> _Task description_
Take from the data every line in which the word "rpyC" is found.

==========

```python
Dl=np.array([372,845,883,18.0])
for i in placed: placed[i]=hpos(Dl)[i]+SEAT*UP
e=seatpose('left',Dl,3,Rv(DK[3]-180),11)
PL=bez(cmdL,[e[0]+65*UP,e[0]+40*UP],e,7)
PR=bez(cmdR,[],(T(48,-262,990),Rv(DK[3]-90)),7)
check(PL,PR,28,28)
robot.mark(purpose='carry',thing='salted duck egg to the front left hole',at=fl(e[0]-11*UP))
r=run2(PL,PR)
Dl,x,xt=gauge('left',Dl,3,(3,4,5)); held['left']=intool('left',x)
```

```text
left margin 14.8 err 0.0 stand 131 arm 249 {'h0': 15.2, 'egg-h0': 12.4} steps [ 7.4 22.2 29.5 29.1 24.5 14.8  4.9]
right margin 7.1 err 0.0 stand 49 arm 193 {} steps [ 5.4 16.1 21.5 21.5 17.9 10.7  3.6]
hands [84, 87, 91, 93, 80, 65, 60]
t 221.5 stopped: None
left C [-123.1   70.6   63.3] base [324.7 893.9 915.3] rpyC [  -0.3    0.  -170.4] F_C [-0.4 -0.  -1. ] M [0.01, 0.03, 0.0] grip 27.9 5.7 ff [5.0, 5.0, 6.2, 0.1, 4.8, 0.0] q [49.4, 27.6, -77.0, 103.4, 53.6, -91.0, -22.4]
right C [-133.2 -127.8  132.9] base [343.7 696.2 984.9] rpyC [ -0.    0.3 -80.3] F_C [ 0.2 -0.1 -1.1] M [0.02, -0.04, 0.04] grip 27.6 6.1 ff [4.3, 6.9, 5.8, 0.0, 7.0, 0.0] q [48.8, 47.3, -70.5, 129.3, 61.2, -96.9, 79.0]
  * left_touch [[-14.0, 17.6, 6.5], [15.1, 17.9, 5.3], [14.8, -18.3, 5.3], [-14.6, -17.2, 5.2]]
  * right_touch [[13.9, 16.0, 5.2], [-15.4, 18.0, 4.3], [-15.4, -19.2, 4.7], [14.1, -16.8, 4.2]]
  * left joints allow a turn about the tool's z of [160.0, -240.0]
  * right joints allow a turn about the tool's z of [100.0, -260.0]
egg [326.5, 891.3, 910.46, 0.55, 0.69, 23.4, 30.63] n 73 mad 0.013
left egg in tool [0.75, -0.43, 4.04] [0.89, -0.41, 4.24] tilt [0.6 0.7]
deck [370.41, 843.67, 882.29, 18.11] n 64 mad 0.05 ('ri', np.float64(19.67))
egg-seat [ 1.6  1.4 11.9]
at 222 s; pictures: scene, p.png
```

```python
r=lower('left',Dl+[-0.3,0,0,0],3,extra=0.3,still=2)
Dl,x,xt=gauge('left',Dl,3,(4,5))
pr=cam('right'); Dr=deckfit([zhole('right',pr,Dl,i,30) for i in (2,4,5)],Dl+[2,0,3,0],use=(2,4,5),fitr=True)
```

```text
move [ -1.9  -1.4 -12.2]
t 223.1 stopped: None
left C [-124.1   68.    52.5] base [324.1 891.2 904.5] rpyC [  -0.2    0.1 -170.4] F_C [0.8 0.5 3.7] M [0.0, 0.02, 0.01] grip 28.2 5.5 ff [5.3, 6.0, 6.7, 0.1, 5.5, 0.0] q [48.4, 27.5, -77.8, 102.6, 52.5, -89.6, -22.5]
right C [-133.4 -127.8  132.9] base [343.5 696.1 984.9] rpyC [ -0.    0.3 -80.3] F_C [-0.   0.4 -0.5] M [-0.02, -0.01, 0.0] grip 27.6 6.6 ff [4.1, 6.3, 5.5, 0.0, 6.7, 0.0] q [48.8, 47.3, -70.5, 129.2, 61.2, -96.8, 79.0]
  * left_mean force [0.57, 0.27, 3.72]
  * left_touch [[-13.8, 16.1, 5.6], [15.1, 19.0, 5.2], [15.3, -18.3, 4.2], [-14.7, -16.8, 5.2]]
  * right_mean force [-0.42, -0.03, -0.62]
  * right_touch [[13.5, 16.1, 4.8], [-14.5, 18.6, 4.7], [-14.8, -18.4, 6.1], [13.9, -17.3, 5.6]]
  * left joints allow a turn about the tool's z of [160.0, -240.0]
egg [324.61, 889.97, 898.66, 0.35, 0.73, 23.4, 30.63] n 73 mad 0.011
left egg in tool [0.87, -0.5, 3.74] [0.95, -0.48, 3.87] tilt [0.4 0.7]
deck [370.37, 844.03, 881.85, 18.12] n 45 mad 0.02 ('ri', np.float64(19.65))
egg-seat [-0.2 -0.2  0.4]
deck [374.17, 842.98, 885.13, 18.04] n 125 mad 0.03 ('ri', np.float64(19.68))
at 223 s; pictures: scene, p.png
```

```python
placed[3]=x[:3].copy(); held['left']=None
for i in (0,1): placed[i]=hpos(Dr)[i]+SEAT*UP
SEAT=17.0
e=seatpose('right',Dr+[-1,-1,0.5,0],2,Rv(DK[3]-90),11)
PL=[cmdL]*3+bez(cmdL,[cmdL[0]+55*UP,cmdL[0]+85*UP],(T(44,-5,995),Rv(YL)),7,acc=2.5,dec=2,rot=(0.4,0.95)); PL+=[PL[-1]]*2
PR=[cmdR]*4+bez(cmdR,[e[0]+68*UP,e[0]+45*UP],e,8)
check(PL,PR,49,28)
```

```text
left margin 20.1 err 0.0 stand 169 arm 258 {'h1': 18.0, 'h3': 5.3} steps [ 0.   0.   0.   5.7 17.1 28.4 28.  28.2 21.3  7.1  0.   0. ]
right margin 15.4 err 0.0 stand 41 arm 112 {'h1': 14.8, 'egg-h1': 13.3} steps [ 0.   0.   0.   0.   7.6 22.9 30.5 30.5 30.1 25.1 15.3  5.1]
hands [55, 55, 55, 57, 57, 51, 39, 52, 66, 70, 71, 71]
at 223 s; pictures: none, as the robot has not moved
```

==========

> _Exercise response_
left C [-123.1   70.6   63.3] base [324.7 893.9 915.3] rpyC [  -0.3    0.  -170.4] F_C [-0.4 -0.  -1. ] M [0.01, 0.03, 0.0] grip 27.9 5.7 ff [5.0, 5.0, 6.2, 0.1, 4.8, 0.0] q [49.4, 27.6, -77.0, 103.4, 53.6, -91.0, -22.4]
right C [-133.2 -127.8  132.9] base [343.7 696.2 984.9] rpyC [ -0.    0.3 -80.3] F_C [ 0.2 -0.1 -1.1] M [0.02, -0.04, 0.04] grip 27.6 6.1 ff [4.3, 6.9, 5.8, 0.0, 7.0, 0.0] q [48.8, 47.3, -70.5, 129.3, 61.2, -96.9, 79.0]
left C [-124.1   68.    52.5] base [324.1 891.2 904.5] rpyC [  -0.2    0.1 -170.4] F_C [0.8 0.5 3.7] M [0.0, 0.02, 0.01] grip 28.2 5.5 ff [5.3, 6.0, 6.7, 0.1, 5.5, 0.0] q [48.4, 27.5, -77.8, 102.6, 52.5, -89.6, -22.5]
right C [-133.4 -127.8  132.9] base [343.5 696.1 984.9] rpyC [ -0.    0.3 -80.3] F_C [-0.   0.4 -0.5] M [-0.02, -0.01, 0.0] grip 27.6 6.6 ff [4.1, 6.3, 5.5, 0.0, 6.7, 0.0] q [48.8, 47.3, -70.5, 129.2, 61.2, -96.8, 79.0]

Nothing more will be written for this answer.